I used the uncompressed FR*.bin video files, which are better suited for manual reduction, for the first part of the trajectory on BE000P, for the capture on BE0003 and for the second part on DE0005. Compressed FF*.fits video files were used for the second part of the trajectory on BE000P (called BE000P_2) and for the low-light fireball video capture on NL0001.
WMPL solved the trajectory with an option of 20 good simulations. The spatial residuals better than 200 meters and a smooth curve of the state vector show a good correlation between the different sets of reduced data.
Figure 8 – Horizontal and vertical spatial residuals for all captures in function of time.
Figure 9 – Distances from the state vector.
Trajectory result
At 21h45m55s UTC, on January 9th, 2024, the object penetrated into the atmosphere with an almost vertical trajectory, an entrance angle of 81° and a low velocity of 14 km/s. The luminous path started at an elevation of about 87 km and ended at 30 km, with a total duration of 4.5 seconds. The trajectory parameters indicate good chances for the survival of the object through the atmosphere and a short strewn field if any meteorites got dropped.
Unfortunately, the manual reduction could not give a good indication of the magnitude of the fireball and therefore it’s difficult to estimate the size of the object.
Figure 10 – 3D view of the trajectory
Figure 11 – Velocity as calculated by WMPL
Figure 12 – ground track
Figure 13 – Ground path of the trajectory on Google Earth map.
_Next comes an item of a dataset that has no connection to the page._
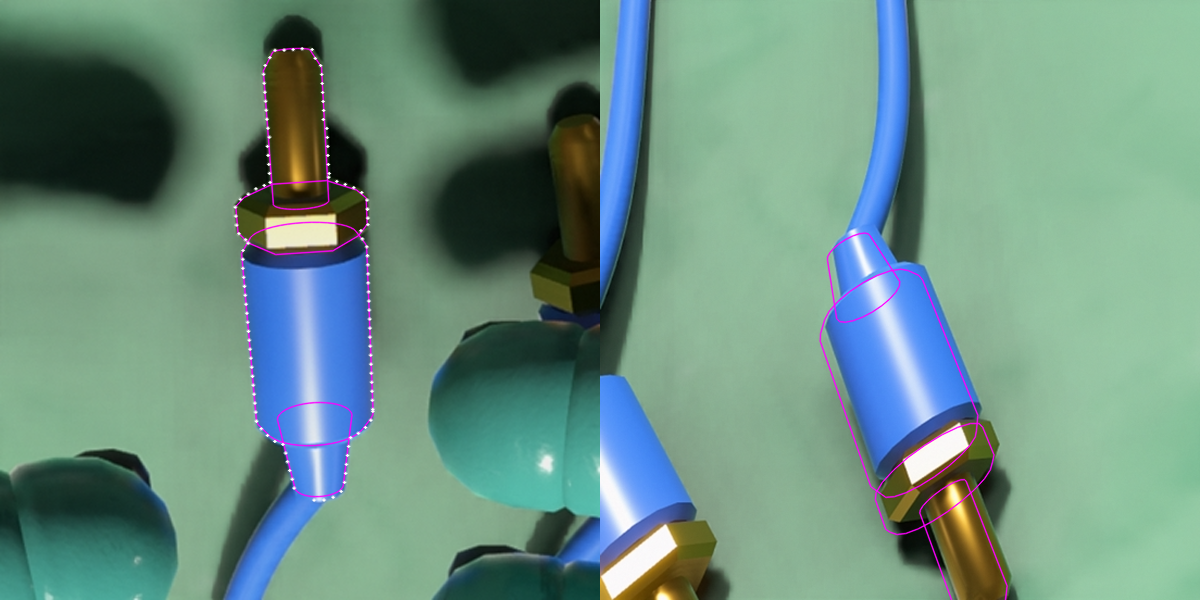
Table 1 – The orbital elements of the fireball of 9 January 2024 at 21h45m55.0s UT as obtained with WMPL computation.
| ± | 95% CI | |||
| αg | 64.05 | 0.08 | [63.92, 64.17] | ° |
| δg | 44.86 | 0.02 | [+44.87, +44.96] | ° |
| Hb | 87.55 | 0,03 | [87.49, 87.58] | km |
| λb | 4.1814 | 0.0004 | [4.1809, 4.1821] | °E |
| φb | 49.6957 | 0.0001 | [49.6958, 49.6962] | °N |
| He | 30.14 | 0.004 | [30,14, 30,15] | km |
| λe | 4.301 | 0.0005 | [4.300, 4.302] | °E |
| φe | 49.7203 | 0.0001 | [49.7201, 49.7204] | °N |
| vꝏ | 13.96 | 0.005 | [13.94, 13.96] | km/s |
| vg | 8.45 | 0.008 | [8.42, 8.45] | km/s |
| a | 1.70 | 0.002 | [1.69, 1.70] | AU |
| q | 0.9379 | 0.0001 | [0.9378, 0.9382] | AU |
| e | 0.447 | 0.0006 | [0.445, 0.447] | – |
| ω | 211.78 | 0.05 | [211.69, 211.86] | ° |
| Ω | 288.78 | 0.00002 | [288.78, 288.78] | ° |
| i | 5.41 | 0.005 | [5.40, 5.42] | ° |
| Tj | 4.08 | 0.003 | [4.08, 4.09] |
Figure 14 – Monte Carlo geocentric radiant
Figure 15 – Side view of the orbit of the object
Figure 16 – Top view of the orbit of the object
Acknowledgment
This report was possible thanks to the efforts of camera owners: Jürgen Dörr, Kees Habraken, Steve Rau and Paul Roggemans who quickly checked their observations, as well as Paul’s knowledge of the camera network. And of course, to the programmers of the open source softwares RMS and WesternMeteorPyLib.